En cas d’échec, ne craignez-vous pas de ramener la discussion au sein du gouvernement, dont les ailes gauche et droite n’ont pas la même conception de l'attitude à adopter?

Il y aura un débat, c’est l’essence même d’un gouvernement. Si cela m’effrayait ou me paralysait, je ferais autre chose.

Il y a eu une grève le 29 mars. En cas de blocage, d’autres actions pourraient suivre. Est-ce responsable en pleine pandémie?

Chaque jour de grève, c’est un jour de grève en trop, parce que c’est d’abord un constat d’échec. C’est le témoignage que la concertation sociale n’a pas fonctionné, mais c’est aussi un moyen d’expression reconnu par notre droit. Je voudrais aussi rappeler que personne ne fait grève par plaisir. Le travailleur qui décide de s’exprimer de la sorte perd sur son salaire. C’est un moyen d’expression que je respecte.

Depuis quelques semaines, le PTB tape sur votre parti, l’accusant d’avoir accepté une norme de 0,4%. Ne craignez-vous pas qu’il séduise une part de votre électorat avec ce discours?
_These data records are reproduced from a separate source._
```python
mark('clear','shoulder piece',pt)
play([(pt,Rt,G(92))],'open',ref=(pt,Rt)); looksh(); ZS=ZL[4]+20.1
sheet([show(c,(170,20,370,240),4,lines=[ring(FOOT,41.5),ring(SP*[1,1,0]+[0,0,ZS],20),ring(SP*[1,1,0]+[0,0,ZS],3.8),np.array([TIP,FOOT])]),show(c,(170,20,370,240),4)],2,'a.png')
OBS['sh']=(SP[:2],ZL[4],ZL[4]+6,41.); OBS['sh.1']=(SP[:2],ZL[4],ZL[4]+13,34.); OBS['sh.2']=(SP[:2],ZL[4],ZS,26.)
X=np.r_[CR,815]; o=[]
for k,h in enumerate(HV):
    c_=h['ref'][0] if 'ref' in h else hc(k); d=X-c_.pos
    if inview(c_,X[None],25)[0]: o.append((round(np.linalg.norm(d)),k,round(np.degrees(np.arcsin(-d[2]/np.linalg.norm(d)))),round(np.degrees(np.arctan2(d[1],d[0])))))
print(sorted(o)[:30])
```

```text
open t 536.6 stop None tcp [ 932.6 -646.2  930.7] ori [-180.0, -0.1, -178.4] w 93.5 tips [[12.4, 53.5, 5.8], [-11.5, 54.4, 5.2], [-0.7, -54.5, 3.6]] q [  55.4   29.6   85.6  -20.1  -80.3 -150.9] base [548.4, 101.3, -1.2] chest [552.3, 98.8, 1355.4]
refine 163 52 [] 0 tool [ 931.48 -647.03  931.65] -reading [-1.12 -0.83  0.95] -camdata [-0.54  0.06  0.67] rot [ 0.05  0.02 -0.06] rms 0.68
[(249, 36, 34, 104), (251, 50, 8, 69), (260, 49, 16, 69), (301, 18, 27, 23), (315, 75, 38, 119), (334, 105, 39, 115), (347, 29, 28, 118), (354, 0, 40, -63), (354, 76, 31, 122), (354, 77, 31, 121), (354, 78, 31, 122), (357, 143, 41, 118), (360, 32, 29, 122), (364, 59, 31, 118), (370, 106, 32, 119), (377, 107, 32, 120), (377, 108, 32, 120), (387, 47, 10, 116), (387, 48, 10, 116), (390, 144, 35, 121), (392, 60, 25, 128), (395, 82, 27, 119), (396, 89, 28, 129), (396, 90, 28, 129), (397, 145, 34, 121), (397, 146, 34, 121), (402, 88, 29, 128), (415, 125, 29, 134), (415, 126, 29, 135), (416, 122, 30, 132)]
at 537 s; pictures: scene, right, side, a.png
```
D’abord, nous n’avons pas voulu que ce soit uniquement 0,4%. Il y a d'ailleurs eu tout un travail pour qu’on soit juste envers celles et ceux qui ont fait en sorte que la société puisse continuer à tourner. Est-ce que le PTB me fait peur? Je me suis engagé en politique pour agir sur la vie quotidienne des gens, pas uniquement pour faire des discours sur des estrades avec un porte-voix. J’aime bien les discours, les envolées lyriques et haranguer la foule, mais si c’est pour ne rien en faire concrètement ensuite, je ne vois pas l'intérêt. Je ne dis pas que le PS est parfait, qu’il ne fait jamais d’erreurs, mais en tout cas il agit.